SANA
Der Spiegel has an illuminating profile of a drone pilot for the United States Air Force, Brandon Bryant, and what the work entails:
When he received the order to fire, he pressed a button with his left hand and marked the roof with a laser. The pilot sitting next to him pressed the trigger on a joystick, causing the drone to launch a Hellfire missile. There were 16 seconds left until impact. With seven seconds left to go, there was no one to be seen on the ground. Bryant could still have diverted the missile at that point. Then it was down to three seconds. Bryant felt as if he had to count each individual pixel on the monitor. Suddenly a child walked around the corner, he says. Second zero was the moment in which Bryant's digital world collided with the real one in a village between Baghlan and Mazar-e-Sharif [in Afghanistan]. Bryant saw a flash on the screen: the explosion. Parts of the building collapsed. The child had disappeared. Bryant had a sick feeling in his stomach. "Did we just kill a kid?" he asked the man sitting next to him. "Yeah, I guess that was a kid," the pilot replied. "Was that a kid?" they wrote into a chat window on the monitor. Then, someone they didn't know answered, someone sitting in a military command center somewhere in the world who had observed their attack. "No. That was a dog," the person wrote. They reviewed the scene on video. A dog on two legs?
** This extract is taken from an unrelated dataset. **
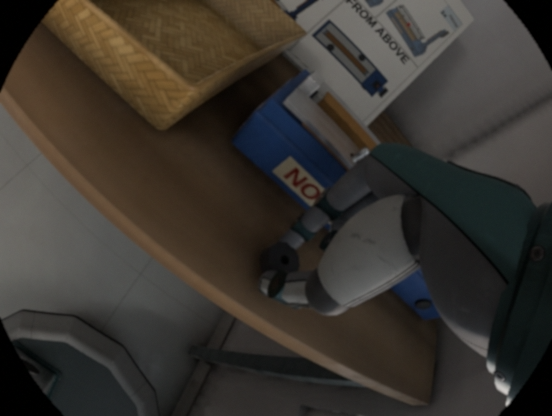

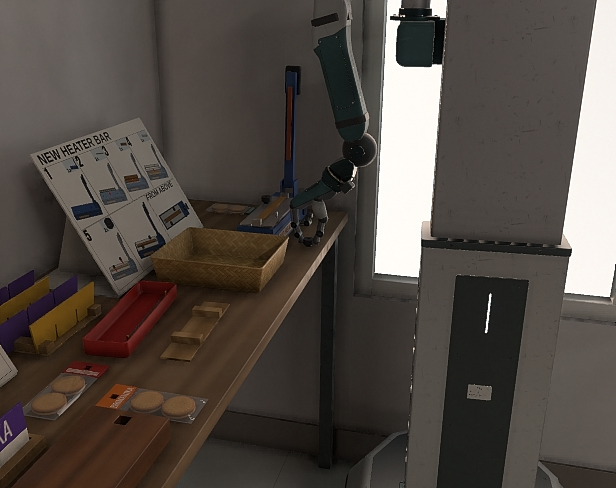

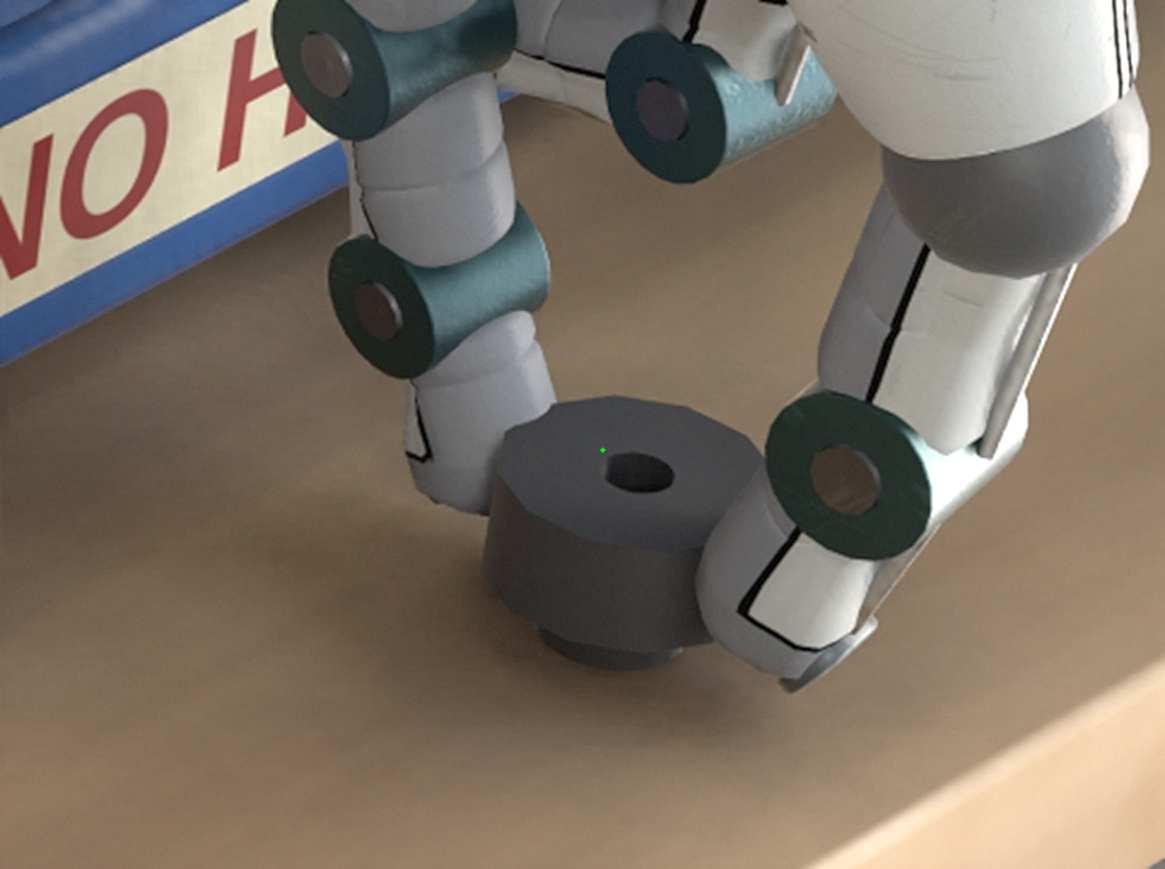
"I saw men, women and children die during that time," Bryant told Der Spiegel. "I never thought I would kill that many people. In fact, I thought I couldn't kill anyone at all."
At least 176 children have been killed in U.S. drone strikes in nearby Pakistan alone, with more than twenty more in Yemen and at least one in Somalia, according to the Bureau of Investigative Journalism.
In Afghanistan, though, children can apparently be legitimate targets. After NATO called a 12 year old, a 10 year old and an 8 year old killed in a Marine airstrike "innocent Afghan civilians," the Marines took umbrage. The children were digging a hole, which could've been used to place a roadside bomb. "In addition to looking for military-age males, it's looking for children with potential hostile intent," a Marine general explained. "Military-age male" is already pretty much the only requirement to label someone killed in a drone strike a militant so including children is just a matter of revising the meaning of "military age" downward. Forward!